Adaptive versus Standard Descent Methods and Robustness Against Adversarial Examples

TL;DR

This paper investigates how the choice of optimization algorithm affects the robustness of machine learning models against adversarial examples, revealing that adaptive methods can lead to less robust solutions than non-adaptive ones.

Contribution

It demonstrates that adaptive optimization algorithms can produce models with worse adversarial robustness and characterizes the loss landscape in adversarial training for linear regression.

Findings

Adaptive algorithms yield less robust models against adversarial attacks.

Non-adaptive methods generally produce more robust classifiers.

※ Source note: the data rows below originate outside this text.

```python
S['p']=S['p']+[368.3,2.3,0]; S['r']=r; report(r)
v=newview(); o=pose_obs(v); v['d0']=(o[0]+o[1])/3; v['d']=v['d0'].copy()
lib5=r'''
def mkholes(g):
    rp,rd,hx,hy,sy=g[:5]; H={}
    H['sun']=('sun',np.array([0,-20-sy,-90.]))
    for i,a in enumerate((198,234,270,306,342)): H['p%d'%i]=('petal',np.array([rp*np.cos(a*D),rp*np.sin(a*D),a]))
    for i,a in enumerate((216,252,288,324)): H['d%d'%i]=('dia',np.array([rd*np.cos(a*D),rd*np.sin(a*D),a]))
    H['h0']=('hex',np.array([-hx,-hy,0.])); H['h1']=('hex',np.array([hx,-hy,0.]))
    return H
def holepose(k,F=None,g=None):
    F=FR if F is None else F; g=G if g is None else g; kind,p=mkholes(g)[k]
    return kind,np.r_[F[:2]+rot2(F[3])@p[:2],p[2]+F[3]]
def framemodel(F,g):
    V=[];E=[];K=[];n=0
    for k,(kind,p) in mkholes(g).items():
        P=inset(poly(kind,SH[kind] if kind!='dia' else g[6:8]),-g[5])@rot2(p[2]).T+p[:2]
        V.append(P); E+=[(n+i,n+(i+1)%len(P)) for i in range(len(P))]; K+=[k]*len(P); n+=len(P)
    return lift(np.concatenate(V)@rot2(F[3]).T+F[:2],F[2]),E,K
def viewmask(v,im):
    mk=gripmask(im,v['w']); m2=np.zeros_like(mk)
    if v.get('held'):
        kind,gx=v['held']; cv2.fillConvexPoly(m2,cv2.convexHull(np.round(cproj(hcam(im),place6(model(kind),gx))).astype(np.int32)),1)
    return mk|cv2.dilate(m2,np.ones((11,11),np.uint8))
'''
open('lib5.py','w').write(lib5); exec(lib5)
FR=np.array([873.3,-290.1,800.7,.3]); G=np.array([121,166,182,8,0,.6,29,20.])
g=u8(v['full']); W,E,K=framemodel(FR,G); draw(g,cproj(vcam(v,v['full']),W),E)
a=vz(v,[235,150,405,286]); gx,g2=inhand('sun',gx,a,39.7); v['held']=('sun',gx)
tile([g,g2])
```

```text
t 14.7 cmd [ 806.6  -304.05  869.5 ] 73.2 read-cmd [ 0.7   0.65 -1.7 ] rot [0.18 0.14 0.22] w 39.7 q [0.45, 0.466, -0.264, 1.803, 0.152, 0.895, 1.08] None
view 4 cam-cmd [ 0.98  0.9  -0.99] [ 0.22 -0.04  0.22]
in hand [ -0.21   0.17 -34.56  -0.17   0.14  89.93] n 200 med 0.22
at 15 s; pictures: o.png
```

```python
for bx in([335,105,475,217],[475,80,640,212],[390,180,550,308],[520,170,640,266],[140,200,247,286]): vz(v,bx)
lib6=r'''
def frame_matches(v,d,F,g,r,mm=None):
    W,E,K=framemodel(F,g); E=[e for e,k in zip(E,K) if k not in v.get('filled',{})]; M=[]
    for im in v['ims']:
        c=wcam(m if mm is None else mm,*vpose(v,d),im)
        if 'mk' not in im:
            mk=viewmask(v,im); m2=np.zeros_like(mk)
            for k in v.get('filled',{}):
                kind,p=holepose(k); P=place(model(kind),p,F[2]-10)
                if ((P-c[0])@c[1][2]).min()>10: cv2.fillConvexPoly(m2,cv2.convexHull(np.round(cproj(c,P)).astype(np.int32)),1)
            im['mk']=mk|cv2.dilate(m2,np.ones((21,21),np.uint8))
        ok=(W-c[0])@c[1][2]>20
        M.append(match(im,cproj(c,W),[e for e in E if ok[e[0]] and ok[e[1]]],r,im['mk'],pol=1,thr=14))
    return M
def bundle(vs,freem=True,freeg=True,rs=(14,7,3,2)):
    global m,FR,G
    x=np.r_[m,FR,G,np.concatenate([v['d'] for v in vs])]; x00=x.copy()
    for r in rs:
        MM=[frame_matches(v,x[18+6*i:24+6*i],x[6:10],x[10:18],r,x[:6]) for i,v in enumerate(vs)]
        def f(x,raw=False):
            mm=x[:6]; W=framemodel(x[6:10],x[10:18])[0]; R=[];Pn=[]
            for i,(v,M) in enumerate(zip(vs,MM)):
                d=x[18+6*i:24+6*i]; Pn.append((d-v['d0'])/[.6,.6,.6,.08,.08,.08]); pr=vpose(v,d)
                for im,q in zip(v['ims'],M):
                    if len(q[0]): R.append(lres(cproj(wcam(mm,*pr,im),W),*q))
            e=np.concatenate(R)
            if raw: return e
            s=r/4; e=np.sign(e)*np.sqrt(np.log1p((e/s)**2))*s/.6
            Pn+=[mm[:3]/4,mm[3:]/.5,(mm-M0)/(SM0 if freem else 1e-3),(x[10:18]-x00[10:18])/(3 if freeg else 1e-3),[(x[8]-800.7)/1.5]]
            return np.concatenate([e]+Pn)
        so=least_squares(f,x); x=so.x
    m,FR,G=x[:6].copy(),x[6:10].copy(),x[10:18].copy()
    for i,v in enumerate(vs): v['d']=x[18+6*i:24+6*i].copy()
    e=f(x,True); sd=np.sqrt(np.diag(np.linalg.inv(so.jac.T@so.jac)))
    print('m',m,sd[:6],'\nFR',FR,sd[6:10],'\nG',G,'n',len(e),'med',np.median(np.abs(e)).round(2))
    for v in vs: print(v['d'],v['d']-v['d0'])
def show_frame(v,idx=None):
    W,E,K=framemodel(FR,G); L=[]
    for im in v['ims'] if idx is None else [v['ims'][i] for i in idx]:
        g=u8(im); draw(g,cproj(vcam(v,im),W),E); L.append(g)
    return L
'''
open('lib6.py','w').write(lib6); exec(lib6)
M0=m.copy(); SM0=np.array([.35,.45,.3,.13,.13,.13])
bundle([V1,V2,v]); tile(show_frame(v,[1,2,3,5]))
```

The geometry of the loss landscape influences optimization and robustness.

Abstract

Adversarial examples are a pervasive phenomenon of machine learning models where seemingly imperceptible perturbations to the input lead to misclassifications for otherwise statistically accurate models. In this paper we study how the choice of optimization algorithm influences the robustness of the resulting classifier to adversarial examples. Specifically we show an example of a learning problem for which the solution found by adaptive optimization algorithms exhibits qualitatively worse robustness properties against both $L_{2}$- and $L_{\infty}$-adversaries than the solution found by non-adaptive algorithms. Then we fully characterize the geometry of the loss landscape of $L_{2}$-adversarial training in least-squares linear regression. The geometry of the loss landscape is subtle and has important consequences for optimization algorithms. Finally we provide experimental evidence which suggests that non-adaptive methods consistently produce more robust models than adaptive methods.